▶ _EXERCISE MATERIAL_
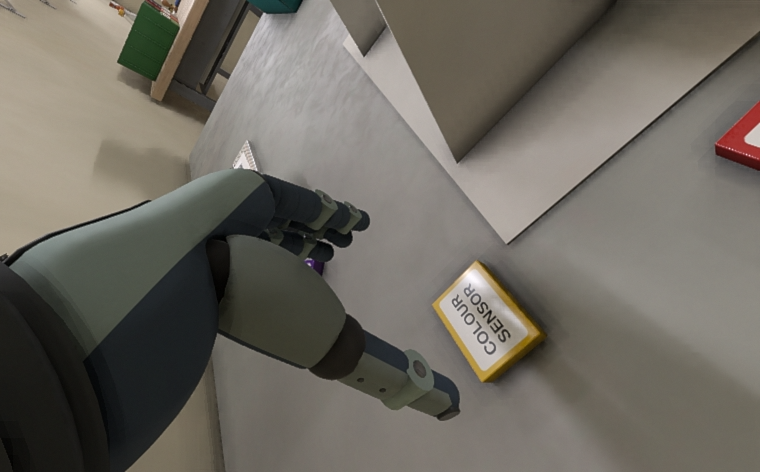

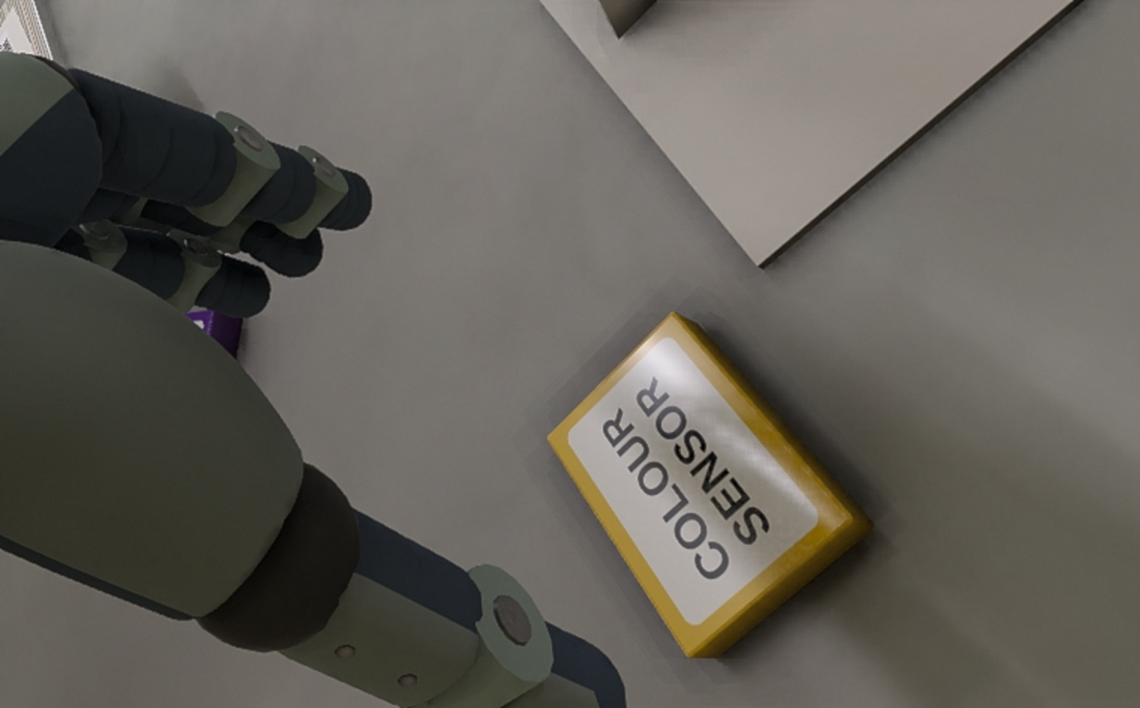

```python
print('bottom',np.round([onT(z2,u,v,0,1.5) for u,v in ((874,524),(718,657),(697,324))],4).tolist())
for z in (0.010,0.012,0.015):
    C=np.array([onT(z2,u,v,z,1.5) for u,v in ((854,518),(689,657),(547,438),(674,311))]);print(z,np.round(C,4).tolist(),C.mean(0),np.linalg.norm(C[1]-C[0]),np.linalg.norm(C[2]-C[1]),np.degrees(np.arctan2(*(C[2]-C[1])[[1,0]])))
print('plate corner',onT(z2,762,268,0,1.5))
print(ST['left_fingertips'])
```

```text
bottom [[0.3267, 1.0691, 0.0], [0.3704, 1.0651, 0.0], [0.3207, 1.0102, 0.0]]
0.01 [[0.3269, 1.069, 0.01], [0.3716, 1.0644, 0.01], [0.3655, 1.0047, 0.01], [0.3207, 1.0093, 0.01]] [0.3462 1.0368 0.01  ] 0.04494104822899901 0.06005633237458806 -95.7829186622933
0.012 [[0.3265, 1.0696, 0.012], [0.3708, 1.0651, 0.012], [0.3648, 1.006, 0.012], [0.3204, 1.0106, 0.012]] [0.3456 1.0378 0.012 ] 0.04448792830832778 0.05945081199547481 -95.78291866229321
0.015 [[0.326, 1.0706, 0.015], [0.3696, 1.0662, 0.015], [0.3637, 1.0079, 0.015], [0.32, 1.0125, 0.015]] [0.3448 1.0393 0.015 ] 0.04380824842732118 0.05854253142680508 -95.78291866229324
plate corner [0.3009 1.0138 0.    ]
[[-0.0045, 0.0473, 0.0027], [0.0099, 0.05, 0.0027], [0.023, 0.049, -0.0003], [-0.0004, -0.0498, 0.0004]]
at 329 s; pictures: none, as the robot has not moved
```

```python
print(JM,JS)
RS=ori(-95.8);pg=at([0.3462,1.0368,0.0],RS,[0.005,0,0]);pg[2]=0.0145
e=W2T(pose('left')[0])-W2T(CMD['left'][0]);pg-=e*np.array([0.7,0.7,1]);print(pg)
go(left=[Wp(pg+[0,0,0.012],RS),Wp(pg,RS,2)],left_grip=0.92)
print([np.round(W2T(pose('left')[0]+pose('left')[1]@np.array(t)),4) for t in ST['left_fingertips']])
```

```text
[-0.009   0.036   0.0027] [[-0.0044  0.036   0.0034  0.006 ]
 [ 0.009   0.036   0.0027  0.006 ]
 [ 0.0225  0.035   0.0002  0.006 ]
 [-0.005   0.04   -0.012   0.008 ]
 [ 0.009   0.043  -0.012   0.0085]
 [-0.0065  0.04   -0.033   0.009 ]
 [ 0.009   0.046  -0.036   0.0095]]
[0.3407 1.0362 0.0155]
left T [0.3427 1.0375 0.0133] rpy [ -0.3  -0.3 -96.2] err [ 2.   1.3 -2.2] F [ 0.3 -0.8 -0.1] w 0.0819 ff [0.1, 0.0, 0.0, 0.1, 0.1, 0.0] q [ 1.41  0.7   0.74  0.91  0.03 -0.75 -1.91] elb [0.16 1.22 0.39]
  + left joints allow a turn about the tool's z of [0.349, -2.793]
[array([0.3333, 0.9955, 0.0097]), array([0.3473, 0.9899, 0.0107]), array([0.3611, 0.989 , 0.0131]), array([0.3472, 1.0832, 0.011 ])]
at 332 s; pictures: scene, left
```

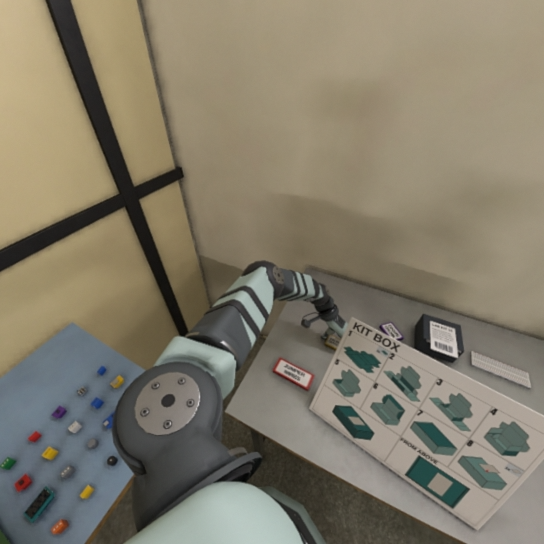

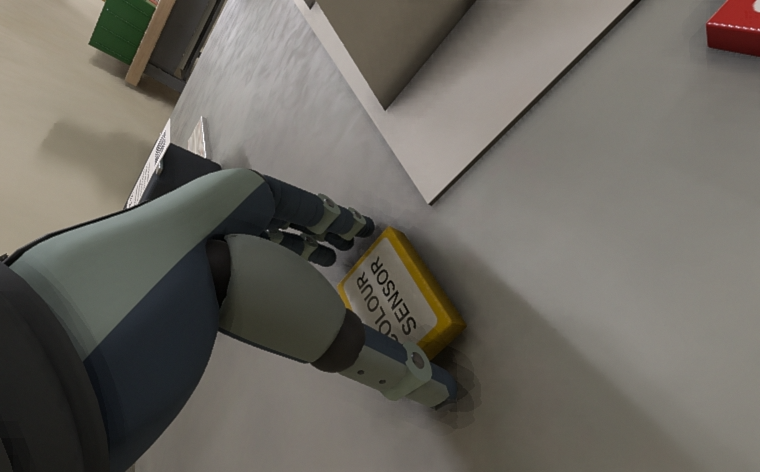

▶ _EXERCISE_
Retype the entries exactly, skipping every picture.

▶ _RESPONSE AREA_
```python
print('bottom',np.round([onT(z2,u,v,0,1.5) for u,v in ((874,524),(718,657),(697,324))],4).tolist())
for z in (0.010,0.012,0.015):
    C=np.array([onT(z2,u,v,z,1.5) for u,v in ((854,518),(689,657),(547,438),(674,311))]);print(z,np.round(C,4).tolist(),C.mean(0),np.linalg.norm(C[1]-C[0]),np.linalg.norm(C[2]-C[1]),np.degrees(np.arctan2(*(C[2]-C[1])[[1,0]])))
print('plate corner',onT(z2,762,268,0,1.5))
print(ST['left_fingertips'])
```

```text
bottom [[0.3267, 1.0691, 0.0], [0.3704, 1.0651, 0.0], [0.3207, 1.0102, 0.0]]
0.01 [[0.3269, 1.069, 0.01], [0.3716, 1.0644, 0.01], [0.3655, 1.0047, 0.01], [0.3207, 1.0093, 0.01]] [0.3462 1.0368 0.01  ] 0.04494104822899901 0.06005633237458806 -95.7829186622933
0.012 [[0.3265, 1.0696, 0.012], [0.3708, 1.0651, 0.012], [0.3648, 1.006, 0.012], [0.3204, 1.0106, 0.012]] [0.3456 1.0378 0.012 ] 0.04448792830832778 0.05945081199547481 -95.78291866229321
0.015 [[0.326, 1.0706, 0.015], [0.3696, 1.0662, 0.015], [0.3637, 1.0079, 0.015], [0.32, 1.0125, 0.015]] [0.3448 1.0393 0.015 ] 0.04380824842732118 0.05854253142680508 -95.78291866229324
plate corner [0.3009 1.0138 0.    ]
[[-0.0045, 0.0473, 0.0027], [0.0099, 0.05, 0.0027], [0.023, 0.049, -0.0003], [-0.0004, -0.0498, 0.0004]]
at 329 s; pictures: none, as the robot has not moved
```

```python
print(JM,JS)
RS=ori(-95.8);pg=at([0.3462,1.0368,0.0],RS,[0.005,0,0]);pg[2]=0.0145
e=W2T(pose('left')[0])-W2T(CMD['left'][0]);pg-=e*np.array([0.7,0.7,1]);print(pg)
go(left=[Wp(pg+[0,0,0.012],RS),Wp(pg,RS,2)],left_grip=0.92)
print([np.round(W2T(pose('left')[0]+pose('left')[1]@np.array(t)),4) for t in ST['left_fingertips']])
```

```text
[-0.009   0.036   0.0027] [[-0.0044  0.036   0.0034  0.006 ]
 [ 0.009   0.036   0.0027  0.006 ]
 [ 0.0225  0.035   0.0002  0.006 ]
 [-0.005   0.04   -0.012   0.008 ]
 [ 0.009   0.043  -0.012   0.0085]
 [-0.0065  0.04   -0.033   0.009 ]
 [ 0.009   0.046  -0.036   0.0095]]
[0.3407 1.0362 0.0155]
left T [0.3427 1.0375 0.0133] rpy [ -0.3  -0.3 -96.2] err [ 2.   1.3 -2.2] F [ 0.3 -0.8 -0.1] w 0.0819 ff [0.1, 0.0, 0.0, 0.1, 0.1, 0.0] q [ 1.41  0.7   0.74  0.91  0.03 -0.75 -1.91] elb [0.16 1.22 0.39]
  + left joints allow a turn about the tool's z of [0.349, -2.793]
[array([0.3333, 0.9955, 0.0097]), array([0.3473, 0.9899, 0.0107]), array([0.3611, 0.989 , 0.0131]), array([0.3472, 1.0832, 0.011 ])]
at 332 s; pictures: scene, left
```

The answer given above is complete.